For this paper we use the D3Q19 (3 Dimensional lattice with b=19) lattice [4, 5]. The microscopic velocity, e_a, equals all permutations of (±1, ±1, 0) for 1 a 12, (± 1, 0, 0) for 13 $1 \leq a \leq 12$, a $(\pm1, 0, 0)$ 18, and (0, 0, 0) for a = 19. The units of e_a are the lattice constant divided by the time step. Macroscopic quantities such as the density, n_i(x,t), and the fluid velocity, uⁱ, of each fluid component, i, are obtained by taking suitable moment sums of $n^{i}_a({\bf x},t)$. Note that while the velocity distribution function is defined only over a discrete set of velocities, the actual macroscopic velocity field of the fluid is continuous.

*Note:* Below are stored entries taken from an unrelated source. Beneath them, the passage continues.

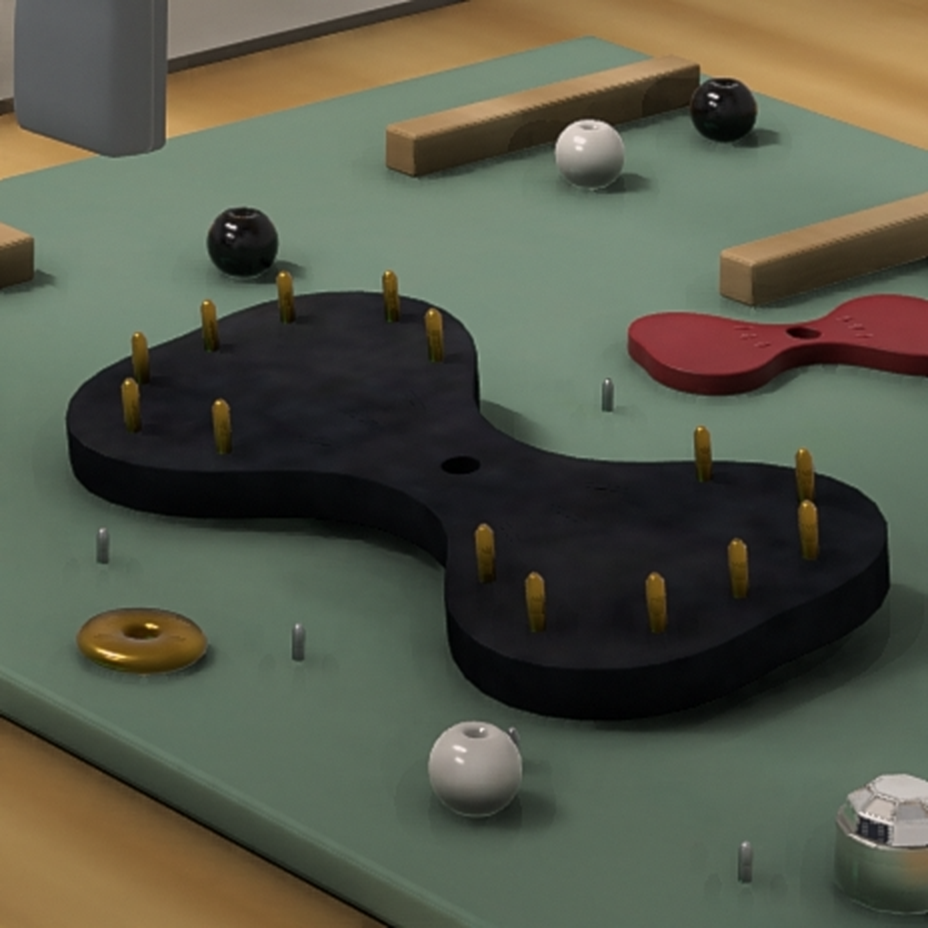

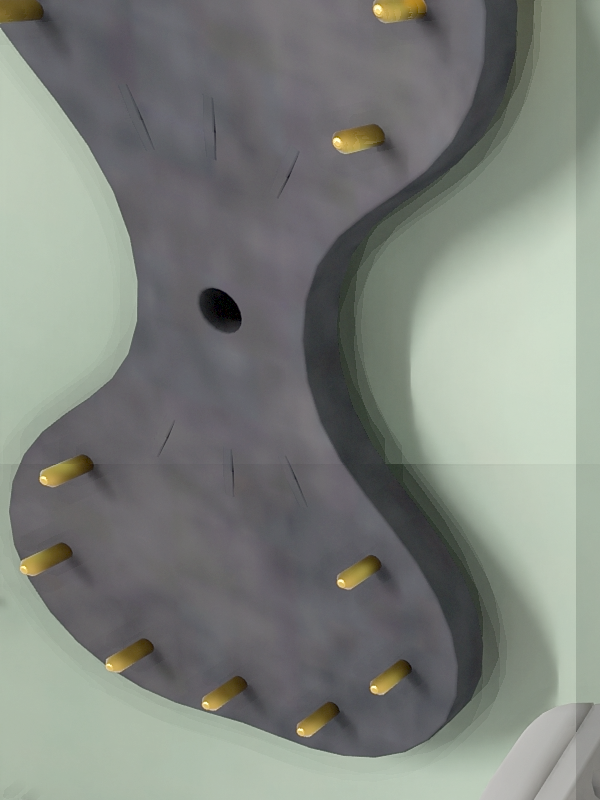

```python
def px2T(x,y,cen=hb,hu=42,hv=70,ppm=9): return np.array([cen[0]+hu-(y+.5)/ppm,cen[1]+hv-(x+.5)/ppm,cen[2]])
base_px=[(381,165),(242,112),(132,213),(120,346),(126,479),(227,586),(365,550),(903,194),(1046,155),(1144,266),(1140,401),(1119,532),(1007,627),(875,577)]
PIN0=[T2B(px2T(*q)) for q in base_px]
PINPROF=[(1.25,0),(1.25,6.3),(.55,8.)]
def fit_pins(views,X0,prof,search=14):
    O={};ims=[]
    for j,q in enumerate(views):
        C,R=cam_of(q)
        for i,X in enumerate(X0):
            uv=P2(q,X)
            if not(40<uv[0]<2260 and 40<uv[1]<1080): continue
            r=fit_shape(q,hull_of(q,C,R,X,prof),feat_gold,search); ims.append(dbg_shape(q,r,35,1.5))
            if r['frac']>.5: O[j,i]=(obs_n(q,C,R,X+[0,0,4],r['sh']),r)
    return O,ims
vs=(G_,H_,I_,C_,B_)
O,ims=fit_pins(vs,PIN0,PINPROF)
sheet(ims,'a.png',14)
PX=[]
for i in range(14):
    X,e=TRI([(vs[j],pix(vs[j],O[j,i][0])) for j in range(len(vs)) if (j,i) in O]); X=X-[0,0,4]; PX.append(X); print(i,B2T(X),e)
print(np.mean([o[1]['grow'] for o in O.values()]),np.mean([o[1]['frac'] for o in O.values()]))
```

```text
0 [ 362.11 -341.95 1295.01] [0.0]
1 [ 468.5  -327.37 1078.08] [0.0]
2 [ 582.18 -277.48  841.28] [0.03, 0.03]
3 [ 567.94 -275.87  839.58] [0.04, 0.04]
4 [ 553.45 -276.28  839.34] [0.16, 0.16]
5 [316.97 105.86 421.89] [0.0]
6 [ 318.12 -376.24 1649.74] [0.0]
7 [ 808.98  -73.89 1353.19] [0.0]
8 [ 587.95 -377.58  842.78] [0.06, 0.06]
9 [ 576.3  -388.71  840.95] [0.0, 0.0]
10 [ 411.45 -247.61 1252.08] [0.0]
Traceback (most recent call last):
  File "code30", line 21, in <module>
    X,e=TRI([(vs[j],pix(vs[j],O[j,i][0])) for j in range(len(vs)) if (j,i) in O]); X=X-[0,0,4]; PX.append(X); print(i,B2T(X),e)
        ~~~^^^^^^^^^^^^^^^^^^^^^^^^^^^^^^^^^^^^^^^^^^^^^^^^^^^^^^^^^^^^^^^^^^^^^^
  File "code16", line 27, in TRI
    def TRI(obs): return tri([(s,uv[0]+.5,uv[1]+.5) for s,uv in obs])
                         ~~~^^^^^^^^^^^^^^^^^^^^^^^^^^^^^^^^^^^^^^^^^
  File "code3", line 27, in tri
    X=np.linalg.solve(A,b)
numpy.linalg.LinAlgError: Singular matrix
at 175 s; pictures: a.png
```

The time evolution of the particle velocity distribution function satisfies the following LB equation:

$$n^{i}_a({\bf x}+{\bf e}_a,t+1)-n^{i}_a({\bf x},t) = \Omega^{i}_a({\bf x},t)-g^{i}_a,$$ (1)

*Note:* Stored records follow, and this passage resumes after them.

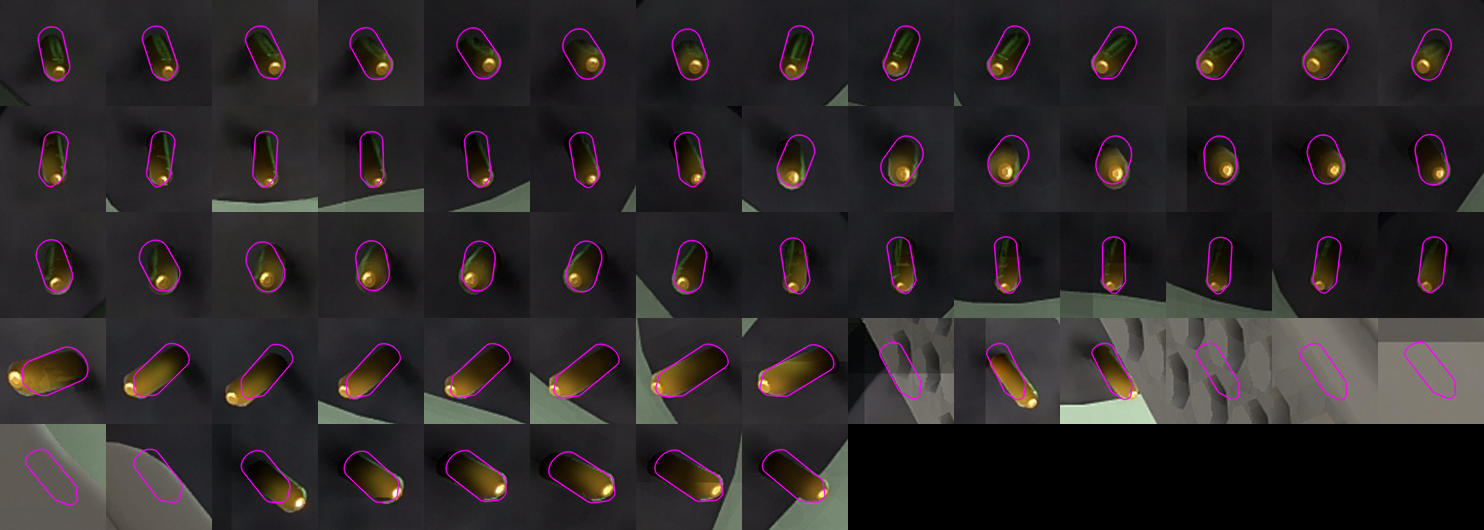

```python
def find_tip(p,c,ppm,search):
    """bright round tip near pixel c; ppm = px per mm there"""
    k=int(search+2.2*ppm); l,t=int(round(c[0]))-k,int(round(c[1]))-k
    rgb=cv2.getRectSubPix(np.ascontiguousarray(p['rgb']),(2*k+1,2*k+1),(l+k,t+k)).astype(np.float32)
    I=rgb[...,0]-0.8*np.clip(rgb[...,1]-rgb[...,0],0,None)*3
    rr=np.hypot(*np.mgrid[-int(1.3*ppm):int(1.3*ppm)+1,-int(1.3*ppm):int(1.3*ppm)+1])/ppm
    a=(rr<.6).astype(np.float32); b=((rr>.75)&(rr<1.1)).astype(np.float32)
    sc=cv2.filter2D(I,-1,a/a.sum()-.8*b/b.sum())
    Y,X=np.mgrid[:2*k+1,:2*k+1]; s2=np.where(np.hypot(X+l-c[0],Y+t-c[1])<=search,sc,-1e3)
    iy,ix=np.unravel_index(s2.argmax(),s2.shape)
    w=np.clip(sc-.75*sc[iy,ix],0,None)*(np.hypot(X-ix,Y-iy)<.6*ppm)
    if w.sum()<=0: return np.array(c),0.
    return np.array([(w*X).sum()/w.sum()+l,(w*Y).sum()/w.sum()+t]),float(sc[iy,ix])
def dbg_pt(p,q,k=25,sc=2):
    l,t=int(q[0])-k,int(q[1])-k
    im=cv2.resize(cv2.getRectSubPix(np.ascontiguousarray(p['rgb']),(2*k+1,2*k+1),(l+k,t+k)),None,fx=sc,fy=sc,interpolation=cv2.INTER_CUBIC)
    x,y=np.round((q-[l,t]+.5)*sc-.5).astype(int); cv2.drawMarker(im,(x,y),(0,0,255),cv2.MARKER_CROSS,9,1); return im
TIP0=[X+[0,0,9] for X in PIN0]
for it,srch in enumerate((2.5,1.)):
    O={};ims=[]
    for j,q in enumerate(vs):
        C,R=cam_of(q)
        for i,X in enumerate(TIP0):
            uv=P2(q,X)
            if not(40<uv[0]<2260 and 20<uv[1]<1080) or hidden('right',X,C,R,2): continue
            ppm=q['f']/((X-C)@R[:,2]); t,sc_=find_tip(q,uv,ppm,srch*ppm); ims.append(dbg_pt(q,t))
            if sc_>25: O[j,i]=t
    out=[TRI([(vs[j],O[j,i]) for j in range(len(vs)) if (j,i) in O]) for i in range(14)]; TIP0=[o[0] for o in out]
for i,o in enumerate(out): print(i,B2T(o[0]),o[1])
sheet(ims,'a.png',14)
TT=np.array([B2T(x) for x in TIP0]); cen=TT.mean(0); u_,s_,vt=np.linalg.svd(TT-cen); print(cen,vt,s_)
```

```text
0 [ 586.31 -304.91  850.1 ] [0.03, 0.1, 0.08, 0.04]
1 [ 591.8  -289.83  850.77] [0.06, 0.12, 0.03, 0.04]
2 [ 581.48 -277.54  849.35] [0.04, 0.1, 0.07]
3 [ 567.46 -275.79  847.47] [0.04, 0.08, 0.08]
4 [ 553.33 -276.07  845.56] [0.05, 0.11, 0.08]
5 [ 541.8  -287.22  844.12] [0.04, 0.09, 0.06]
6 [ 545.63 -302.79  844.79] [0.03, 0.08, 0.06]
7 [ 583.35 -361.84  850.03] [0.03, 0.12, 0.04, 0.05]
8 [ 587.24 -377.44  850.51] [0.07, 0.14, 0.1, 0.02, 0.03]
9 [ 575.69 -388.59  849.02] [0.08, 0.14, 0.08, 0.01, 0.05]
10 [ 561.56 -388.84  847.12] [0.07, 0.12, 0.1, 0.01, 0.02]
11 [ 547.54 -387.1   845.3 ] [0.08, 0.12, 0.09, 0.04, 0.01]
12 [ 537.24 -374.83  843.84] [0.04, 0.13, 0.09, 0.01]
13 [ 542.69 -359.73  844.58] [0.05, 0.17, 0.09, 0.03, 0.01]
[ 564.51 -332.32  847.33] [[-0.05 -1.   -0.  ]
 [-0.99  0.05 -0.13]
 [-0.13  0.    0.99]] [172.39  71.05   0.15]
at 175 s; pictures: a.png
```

where $\Omega^{i}_a$ is the collision operator representing the rate of change of the particle distribution due to collisions and $g^{i}_a$ is body forcing term. The collision operator is greatly simplified by use of the single time relaxation approximation[6, 7]

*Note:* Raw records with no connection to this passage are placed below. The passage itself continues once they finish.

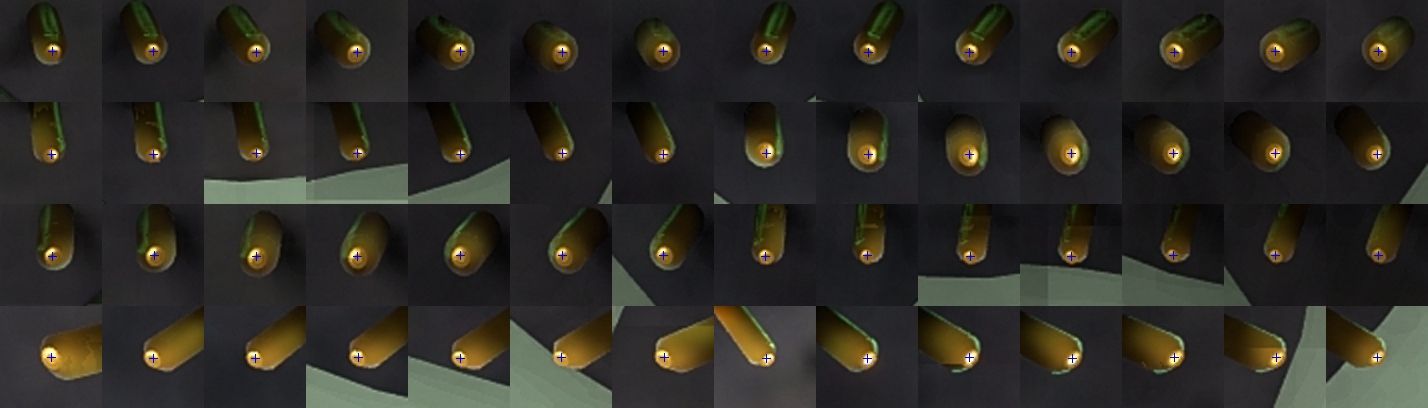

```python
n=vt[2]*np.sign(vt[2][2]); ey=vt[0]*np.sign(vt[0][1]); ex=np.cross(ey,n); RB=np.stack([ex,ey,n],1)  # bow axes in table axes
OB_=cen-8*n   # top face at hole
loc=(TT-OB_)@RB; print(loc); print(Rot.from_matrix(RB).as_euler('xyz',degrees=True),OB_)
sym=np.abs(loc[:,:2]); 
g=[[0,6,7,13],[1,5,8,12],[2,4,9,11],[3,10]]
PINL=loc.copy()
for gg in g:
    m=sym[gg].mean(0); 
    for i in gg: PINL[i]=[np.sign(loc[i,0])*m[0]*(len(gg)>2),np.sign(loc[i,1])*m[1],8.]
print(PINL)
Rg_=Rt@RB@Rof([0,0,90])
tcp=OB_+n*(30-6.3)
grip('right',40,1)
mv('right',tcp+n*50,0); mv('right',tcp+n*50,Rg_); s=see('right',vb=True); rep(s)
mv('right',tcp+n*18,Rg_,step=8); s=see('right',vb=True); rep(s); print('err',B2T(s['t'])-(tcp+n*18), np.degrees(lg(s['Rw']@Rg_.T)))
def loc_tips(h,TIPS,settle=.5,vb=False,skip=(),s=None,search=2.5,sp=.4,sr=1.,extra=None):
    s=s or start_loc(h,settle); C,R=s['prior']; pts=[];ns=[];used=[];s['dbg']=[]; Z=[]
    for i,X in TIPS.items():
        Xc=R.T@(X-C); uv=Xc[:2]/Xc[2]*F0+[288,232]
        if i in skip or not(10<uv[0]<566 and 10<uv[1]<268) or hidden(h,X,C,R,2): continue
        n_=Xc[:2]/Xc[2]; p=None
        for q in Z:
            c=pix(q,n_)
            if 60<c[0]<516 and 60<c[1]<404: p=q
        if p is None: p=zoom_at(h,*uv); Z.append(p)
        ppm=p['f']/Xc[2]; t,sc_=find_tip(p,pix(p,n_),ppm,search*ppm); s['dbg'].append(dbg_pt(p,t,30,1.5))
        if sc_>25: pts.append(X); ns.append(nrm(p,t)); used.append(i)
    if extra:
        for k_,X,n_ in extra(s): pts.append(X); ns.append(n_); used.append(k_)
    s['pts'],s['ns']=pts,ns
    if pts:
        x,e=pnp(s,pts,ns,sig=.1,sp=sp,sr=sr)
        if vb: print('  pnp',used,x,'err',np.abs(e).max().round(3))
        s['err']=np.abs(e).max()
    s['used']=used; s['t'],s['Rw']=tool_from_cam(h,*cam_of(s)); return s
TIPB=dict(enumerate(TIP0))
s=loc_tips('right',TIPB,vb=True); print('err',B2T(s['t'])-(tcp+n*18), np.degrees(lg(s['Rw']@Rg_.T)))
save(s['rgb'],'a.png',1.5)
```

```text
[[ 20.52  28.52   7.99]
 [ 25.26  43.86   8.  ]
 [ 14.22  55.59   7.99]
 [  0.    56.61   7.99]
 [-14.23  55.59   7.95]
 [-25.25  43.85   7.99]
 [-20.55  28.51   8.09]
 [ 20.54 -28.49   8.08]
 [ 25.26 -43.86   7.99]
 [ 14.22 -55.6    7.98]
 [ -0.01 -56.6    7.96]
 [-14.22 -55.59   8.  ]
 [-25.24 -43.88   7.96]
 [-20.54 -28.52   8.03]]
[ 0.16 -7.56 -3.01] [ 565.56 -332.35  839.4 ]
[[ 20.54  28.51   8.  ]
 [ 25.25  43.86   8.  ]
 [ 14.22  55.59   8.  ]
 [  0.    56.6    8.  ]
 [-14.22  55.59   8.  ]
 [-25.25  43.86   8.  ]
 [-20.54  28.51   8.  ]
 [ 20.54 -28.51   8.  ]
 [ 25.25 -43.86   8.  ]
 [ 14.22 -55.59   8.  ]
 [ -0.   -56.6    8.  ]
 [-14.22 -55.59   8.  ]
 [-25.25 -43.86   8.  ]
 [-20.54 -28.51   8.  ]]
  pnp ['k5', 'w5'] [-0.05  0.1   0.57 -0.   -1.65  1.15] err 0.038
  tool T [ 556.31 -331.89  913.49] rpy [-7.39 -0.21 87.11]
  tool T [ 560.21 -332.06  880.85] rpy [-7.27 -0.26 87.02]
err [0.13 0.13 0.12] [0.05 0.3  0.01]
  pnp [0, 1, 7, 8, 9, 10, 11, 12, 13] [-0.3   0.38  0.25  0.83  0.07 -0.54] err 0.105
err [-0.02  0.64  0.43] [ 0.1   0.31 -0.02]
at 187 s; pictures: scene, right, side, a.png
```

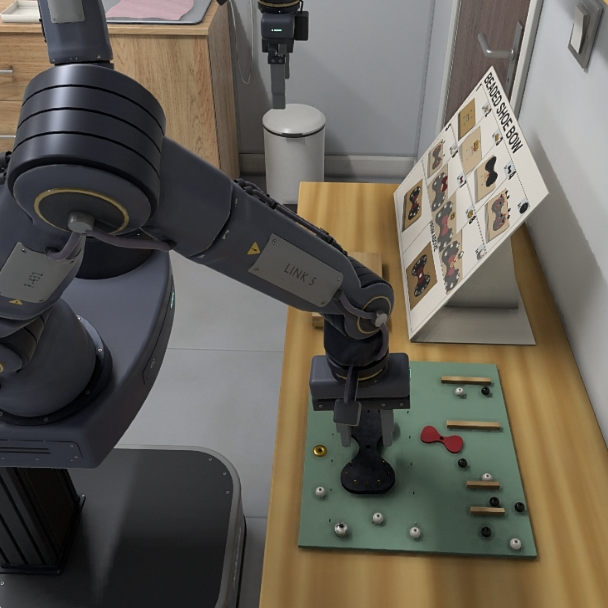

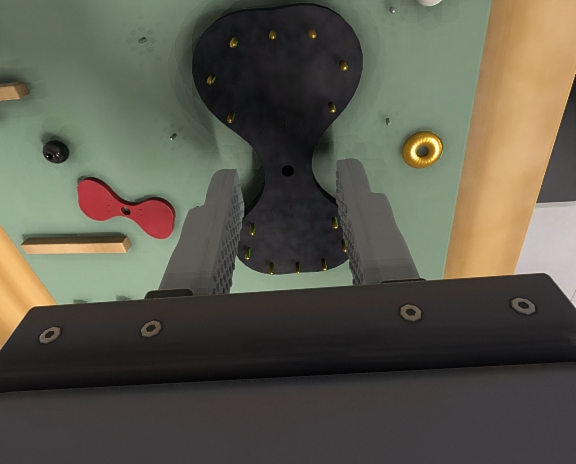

$$\Omega^{i}_a({\bf x},t) =-\frac{1}{\tau}_{i} \left[n^{i}_a({\bf x},t)-n^{i (eq)}_a({\bf x},t)\right],$$ (2)

where $n^{i (eq)}_a({\bf x},t)$ is the equilibrium distribution at $({\bf x}, t)$ and $\tau_{i}$ is the relaxation time that controls the rate of approach to equilibrium. The equilibrium distribution can be represented in the following form for particles of each type [5, 8]:

$$n^{i(eq)}_a({\bf x})=t_an^{i}({\bf x})\left[\frac{3}{2}(1-d_... ...ac{3}{2}({3\bf e}_a{\bf e}_a:{\bf v}{\bf v}-{\bf v}^2)\right]$$ (3)

$$n^{i(eq)}_{19}({\bf x})=t_{19}n^{i}({\bf x})\left[3d_o- \frac{3}{2}{\bf v}^2\right],$$ (4)

where

$${\bf v}=\frac{\sum_{i}^{S}m^{i}\sum_{a} n^{i}_{a}{\bf e}_{a}/ \tau_i} {\sum_{i}^{S}m^{i} n^{i}({\bf x})/\tau_i},$$ (5)

S is the number of fluid component, m,ⁱ is the molecular mass of the ith component, t_a = 1/36 for 1 a 12, t_a = 1/18 for 13 a 18 and t₁₉ = 1/3. The free parameter d_o can be related to an effective temperature, T, for the system by the following moment of the equilibrium distribution:

$$T({\bf x},t) = \frac{\sum_{a} n^{i(eq)}_{a}({\bf x},t) ({\bf e}_{a}-{\bf v})^2} {3n^{i}({\bf x},t)},$$ (6)

which results in T=(1-d_o)/2 (we take units such that the Boltzmann constant k_b)=1).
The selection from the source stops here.